While the CR two ogre is beefy, it's also legendarily stupid, and that's not an exaggeration. In the Monster Manual entry, there is a paragraph of description that begins with the bolded text "Legendary Stupidity". As a result, outsmarting an ogre is like taking candy from a baby. The ogre also has negative ability scores in every statistic besides strength and constitution, making it extremely susceptible to magic. Despite all of this, these dumb brutes are very easy to anger and can pack quite a whallop.

5 Flesh Golem

This is the second undead monster on this list. Maybe necromancers aren't so scary after all? Like a bigger zombie, the flesh golem has a CR or five and an AC of nine, coupled with a large hit point pool of 93. Unlike the zombie, it comes with a number of damage immunities that can make it difficult to deal with for a party that's yet to receive magic weapons.

4 Barbed Devil

Also coming in at a CR of five is the barbed devil. Like the flesh golem, this monster relies on its damage resistances to nonmagical bludgeoning, slashing, and piercing damage in order to present a challenge. Unlike the flesh golem, this resistance can be easily overcome by any party who silvers their weapons. While the barbed devil does have magic resistance, a decent AC, and a good hit point pool of 110, its features are almost useless and its attacks are relatively weak.

Its barbed hide ability allows it to deal damage to any creature grappling with it, but there's no real incentive for the barbed devil to grapple other creatures. It's got magical darkvision, but no way to create magical darkness.
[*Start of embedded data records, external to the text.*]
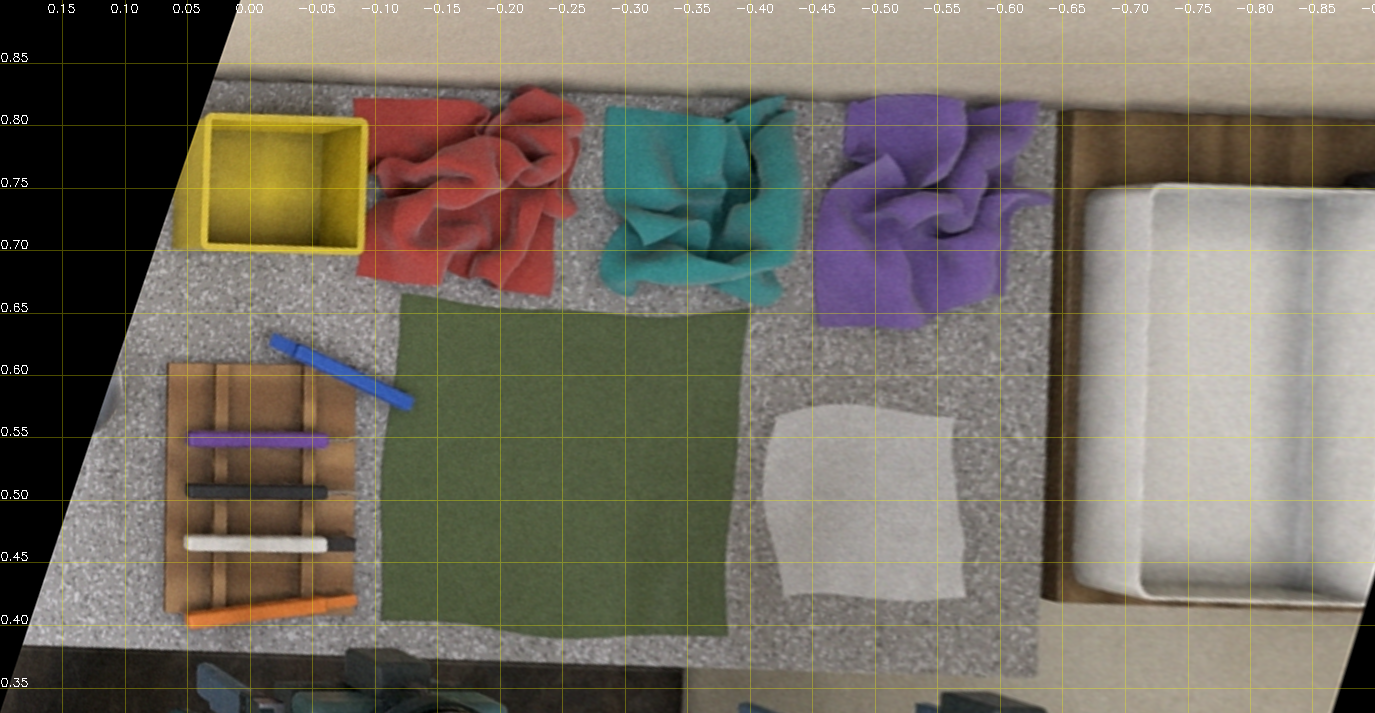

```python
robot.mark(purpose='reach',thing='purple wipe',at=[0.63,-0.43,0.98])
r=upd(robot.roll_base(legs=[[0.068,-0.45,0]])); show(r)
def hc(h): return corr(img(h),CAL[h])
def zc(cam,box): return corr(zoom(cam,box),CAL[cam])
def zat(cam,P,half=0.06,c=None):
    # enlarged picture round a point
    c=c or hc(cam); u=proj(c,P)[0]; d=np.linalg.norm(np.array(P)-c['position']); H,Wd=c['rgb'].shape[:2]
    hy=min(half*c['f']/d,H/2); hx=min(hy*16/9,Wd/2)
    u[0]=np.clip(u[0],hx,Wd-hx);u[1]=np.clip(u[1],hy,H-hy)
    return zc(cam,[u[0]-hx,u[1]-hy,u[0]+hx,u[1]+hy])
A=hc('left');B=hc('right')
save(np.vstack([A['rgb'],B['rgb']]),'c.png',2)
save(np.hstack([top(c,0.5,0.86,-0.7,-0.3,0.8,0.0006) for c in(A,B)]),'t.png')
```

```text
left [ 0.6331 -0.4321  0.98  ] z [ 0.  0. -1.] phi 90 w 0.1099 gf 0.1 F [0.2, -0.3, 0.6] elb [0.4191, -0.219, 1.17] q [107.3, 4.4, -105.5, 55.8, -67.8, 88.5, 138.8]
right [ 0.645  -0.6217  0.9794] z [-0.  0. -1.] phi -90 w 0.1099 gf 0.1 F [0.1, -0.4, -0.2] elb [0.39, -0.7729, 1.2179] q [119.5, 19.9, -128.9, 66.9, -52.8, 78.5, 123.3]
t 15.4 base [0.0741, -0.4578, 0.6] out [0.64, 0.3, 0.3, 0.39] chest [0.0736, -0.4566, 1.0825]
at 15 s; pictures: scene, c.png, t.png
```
Lastly, its attacks have a low chance of hitting considering its CR, and deals incredibly middling damage when they do. Compared to the rest of the devils, there's really no reason to use the barbed devil as a DM, unless you're homebrewing some added abilities.

3 Beholder

Featured on the cover of the 5th edition Monster Manual, the beholder is a CR 13 creature and one of the most iconic D&D monsters ever created. Unfortunately, these foul, otherworldly creatures are not necessarily as deadly as you might have suspected. While the beholder is a powerful creature that doesn't boast any weaknesses besides its strength ability score, the danger of facing them is severely mitigated by the random nature of its eye beam attacks.
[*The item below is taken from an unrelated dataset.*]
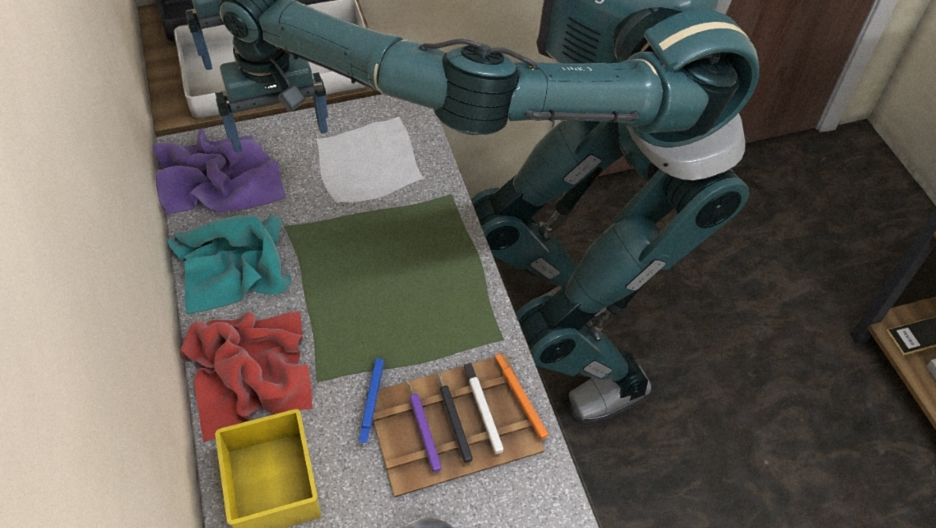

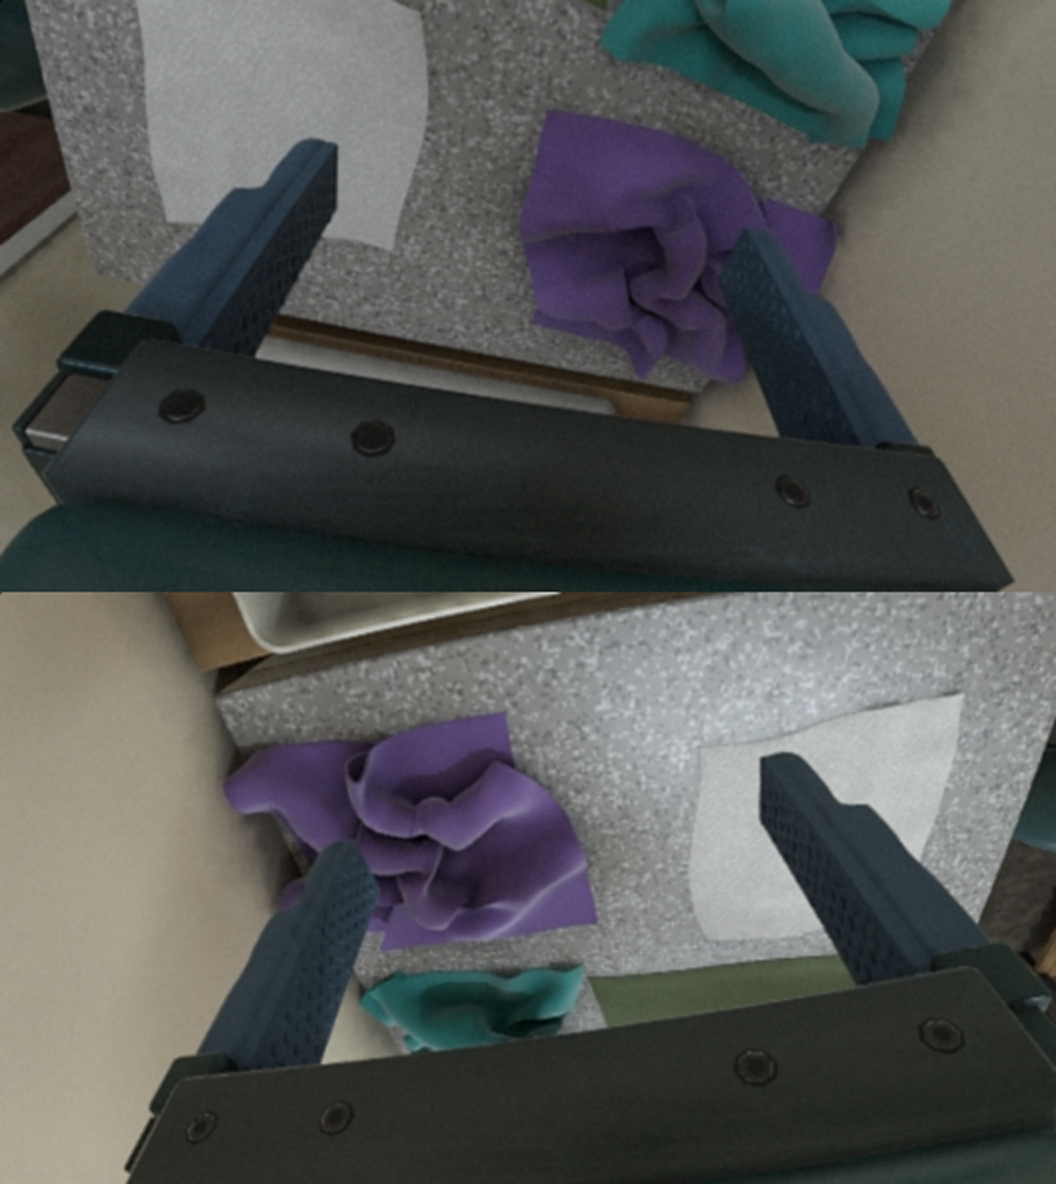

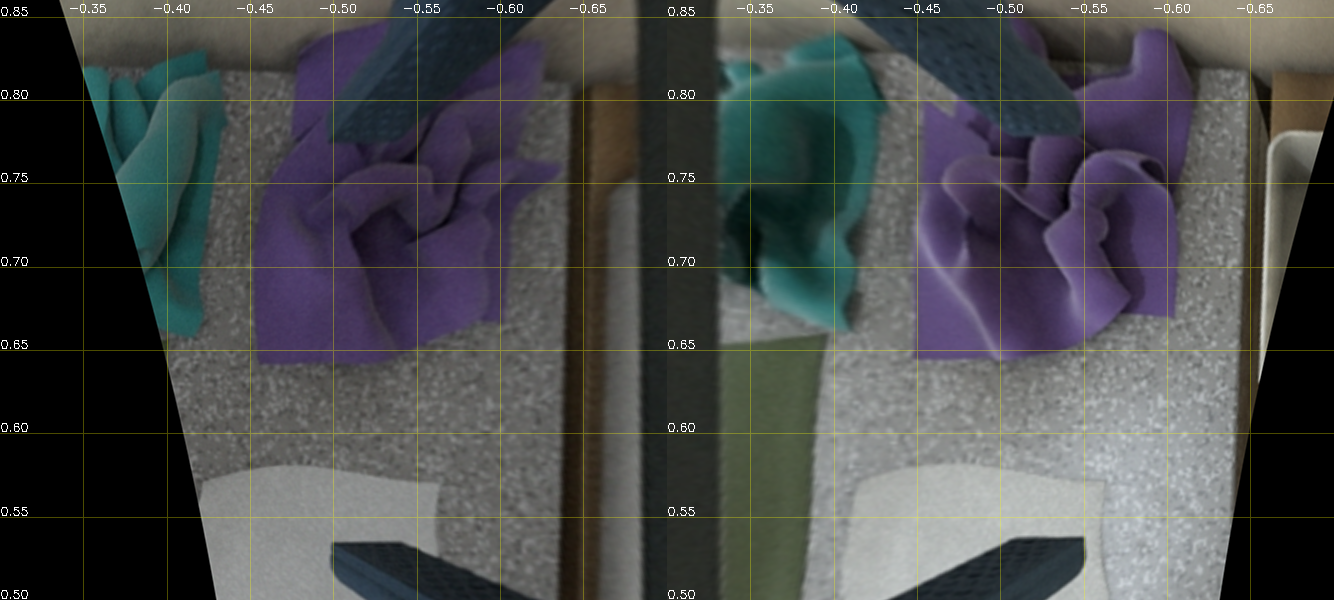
Only three of the beholder's ten eye beam options actually deal damage, so a beholder that rolls poorly may not even deal damage to a well-prepared adventuring party. Disabling the player characters with its other eye beams is all well and good, but a monster needs to eliminate player characters if it's to have any hope of eventually defeating them. The best way to increase the threat level of a beholder is by providing it with minions, as well as an environmental hazard that it can throw PCs into using its telekenetic ray.

2 Kraken

At a staggering CR of 23, the kraken is a truly terrifying enemy to behold. Or at least it would be, if it wasn't missing the unspeakably important legendary resistance trait. The requirement for legendary resistance at this level of play cannot be understated. Any monster with this high of a challenge rating absolutely needs to be able to succeed on saving throws against player character spells and abilities if it wants to avoid an anticlimactic ending.

After all, there's nothing less legendary than the players defeating a six month long campaign's final boss with a simple polymorph or stunning strike. Suffice to say, if you plan on using the kraken in your campaign, give it legendary resistance for the game's sake.

1 Tarrasque

The Tarrasque has a CR of 30, which is the highest challenge rating given to any creature in the original 5th edition Monster Manual. Given this fact, you would think that the oversized dinosaur packs an incredible punch. And although it does, the Tarrasque's inability to make any kind of ranged attack has led to the creature becoming more of a meme than a monster.

Since this prehistoric beast's printing, the D&D community has popularized the fact that the Tarrasque can technically be defeated by any level one character with a flying speed and a ranged weapon. Consequently, this supposed colossus monstrosity is sadly regarded as a colossal failure. The best way to fix this issue is to simply provide the tarrasque with a ranged attack of some kind. After all, what's Godzilla without his laser breath?